I understand completely... Grinding off the tip is something I've seen for years in both the Alps and the Pyrénées. I'm guessing either because it had broken, or they were cautious not to injure a beast. And now of course you can buy it described as "Mon Premier Opinel"- My First Opinel -for kids. Same knife large radius round tip. And yes to the muscle memory. I have arthritis and dupuytren's contractures in both hands. So it is possible even with such disabilities. It just requires regular exercise and it fights-off degeneration. And with your knife knowledge maybe you can make a suggestion... On the water I use Myerchin, mainly a folding rigging knife with a fid/marlin spike, but for blue-water I have a fixed blade serrated and carry a separate fid. Trekking/general mountaineering I use the Opinel- including the newish Outdoor. If you are interested here's a review bws.re/Opinel101 with an anecdote of us using them when aiming to climb the Piton Des Neiges (Indian Ocean). But now I'm looking for a better fixed blade knife. We are in East Africa and then north of the Arctic Circle in 2017. I forage fuel a lot (small pieces, not chunks of trees). I do use a very light commando chain saw and a BCB (Rolson) survival tool, but I'm looking for a modest fixed blade knife - flaking tinder would be the physically toughest job. The rest would rely on the sharpness and shape of the blade. Full tang, 8/9", straight edge, 0.14/0.16" thick, drop point, probably with a scandi grind or maybe full convex. And if it were made in Sheffield England that would be awesome. Any suggestions?
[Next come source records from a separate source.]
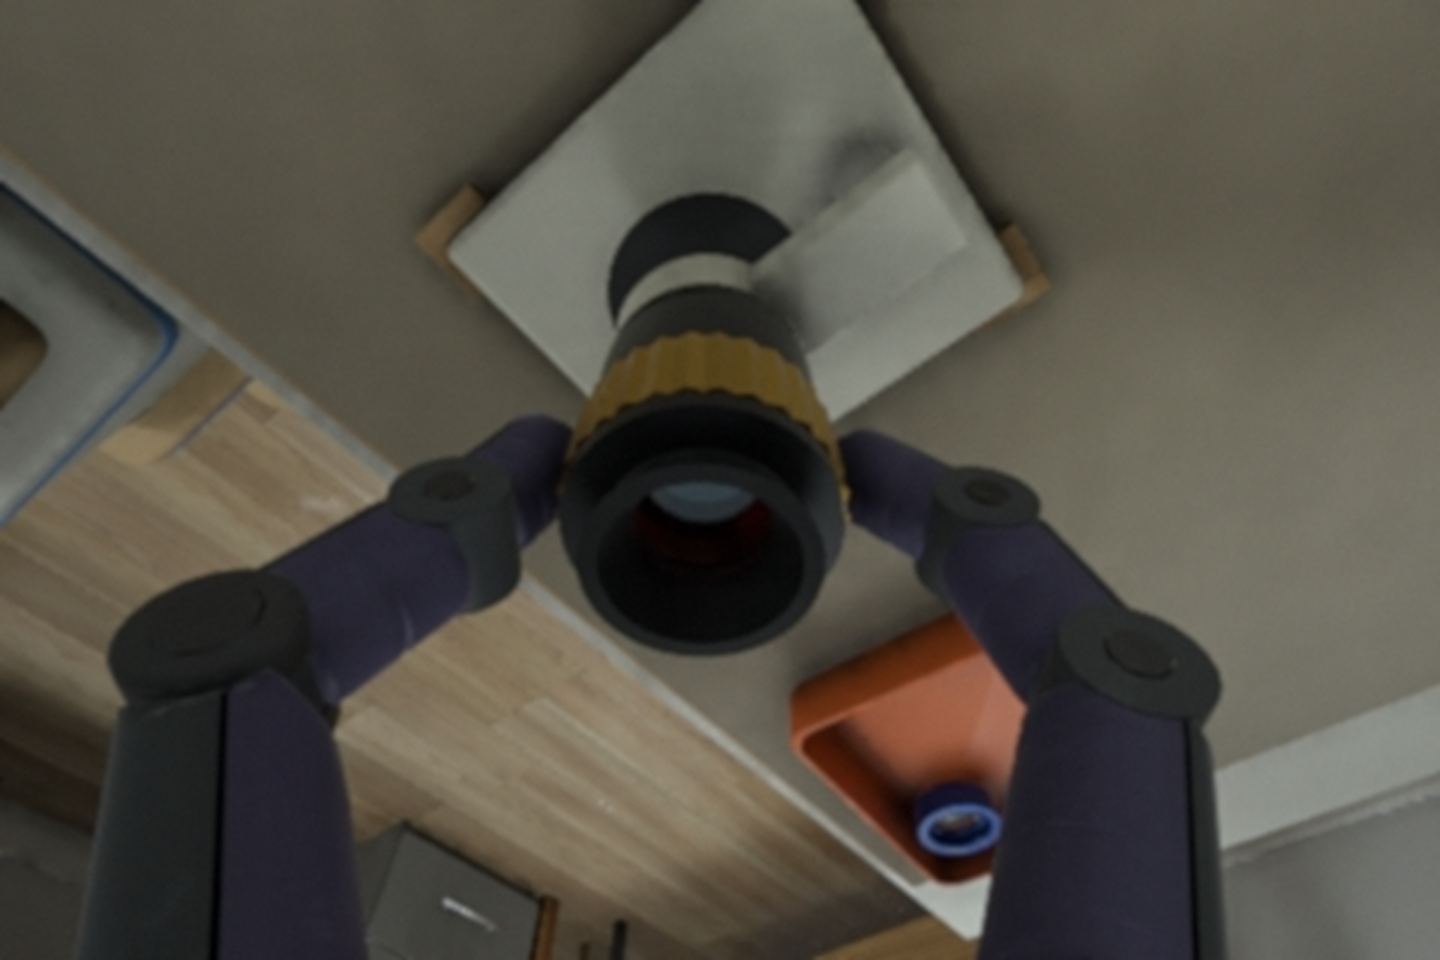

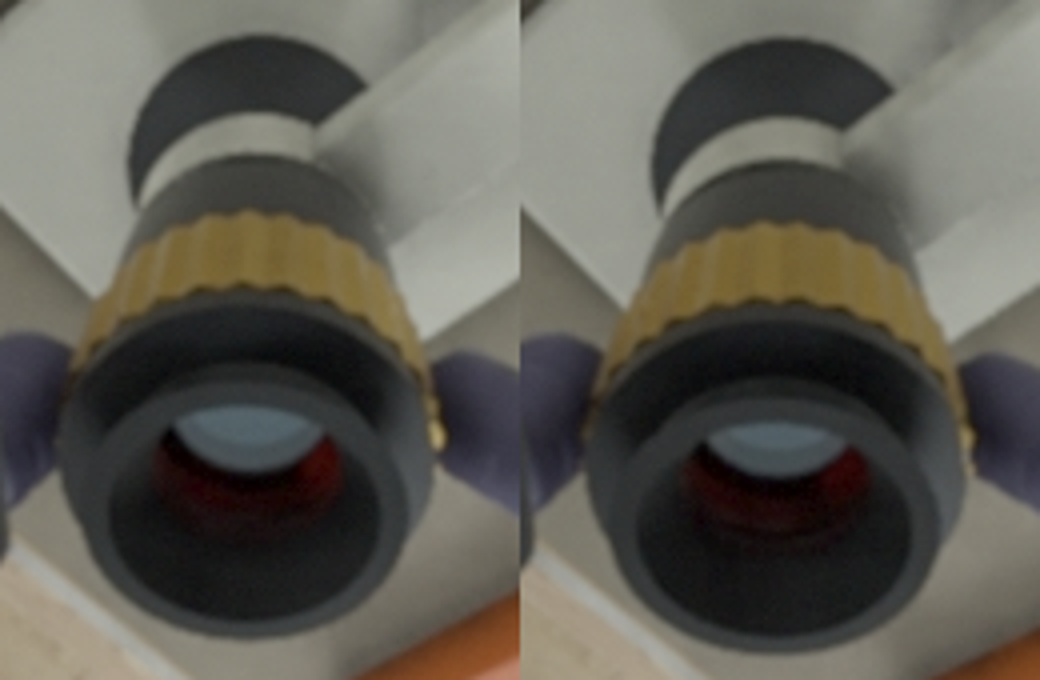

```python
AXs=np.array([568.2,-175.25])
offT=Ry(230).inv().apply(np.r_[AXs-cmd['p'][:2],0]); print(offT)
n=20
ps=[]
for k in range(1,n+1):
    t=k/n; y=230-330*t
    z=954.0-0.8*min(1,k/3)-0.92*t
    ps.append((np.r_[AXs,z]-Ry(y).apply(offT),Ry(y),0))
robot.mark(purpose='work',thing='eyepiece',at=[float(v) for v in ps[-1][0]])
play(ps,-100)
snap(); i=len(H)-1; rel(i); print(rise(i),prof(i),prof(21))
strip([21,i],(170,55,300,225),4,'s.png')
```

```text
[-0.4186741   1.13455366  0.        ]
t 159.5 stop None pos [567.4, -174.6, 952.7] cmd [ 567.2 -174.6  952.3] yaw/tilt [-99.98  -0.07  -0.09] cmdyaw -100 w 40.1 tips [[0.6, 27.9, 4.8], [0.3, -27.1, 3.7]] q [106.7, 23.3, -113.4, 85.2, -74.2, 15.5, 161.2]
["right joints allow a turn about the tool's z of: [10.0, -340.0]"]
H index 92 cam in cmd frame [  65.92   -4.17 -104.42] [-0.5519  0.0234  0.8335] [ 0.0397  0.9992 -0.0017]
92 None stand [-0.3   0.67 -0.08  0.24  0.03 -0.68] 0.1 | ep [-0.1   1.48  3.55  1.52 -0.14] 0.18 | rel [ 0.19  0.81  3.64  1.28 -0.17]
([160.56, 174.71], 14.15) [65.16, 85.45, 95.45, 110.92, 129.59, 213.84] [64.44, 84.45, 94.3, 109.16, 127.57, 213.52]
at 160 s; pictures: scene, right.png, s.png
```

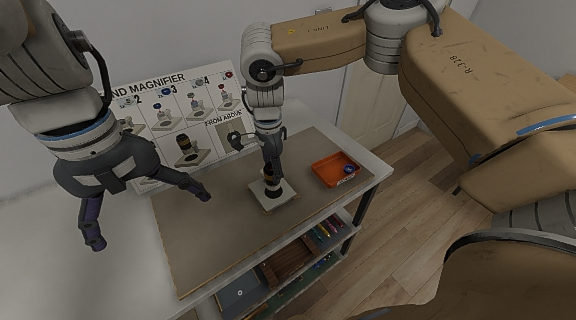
Thank you for being the first person on the internet I could find demonstrating a one-handed opening with an UNMODIFIED Opinel. One's first solution should never be to go in and remove material as so many on RU-vid and forums seem so inclined to do.
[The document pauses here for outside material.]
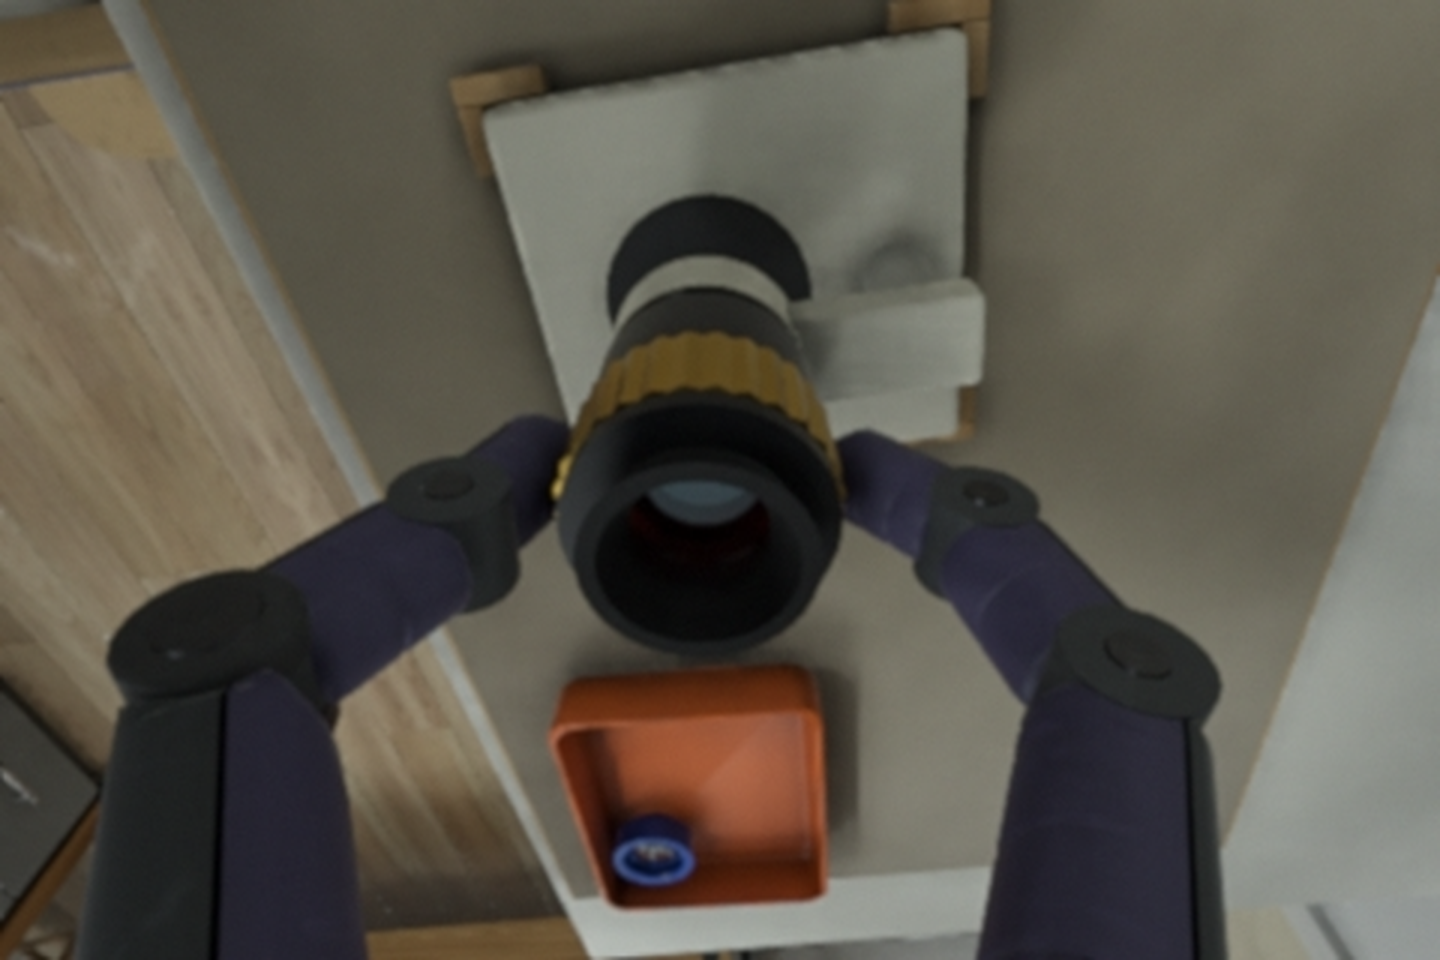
To be honest I never knew much about the Effile. It does look like a gentleman's folder. And 12C27 is a good steel. I hope you will take the camera with you on your future outings
.... thanks... I think these knives belie their utility.... It's true the effilé does have a very elegant "sabot" and since the blade is only around 1.7mm thick on the 7cm model it is a bit restricted for some outdoor uses... Cameras always seem to me to be excess weight when I'm backpacking... but thanks for the comment... I might try and capture some original images.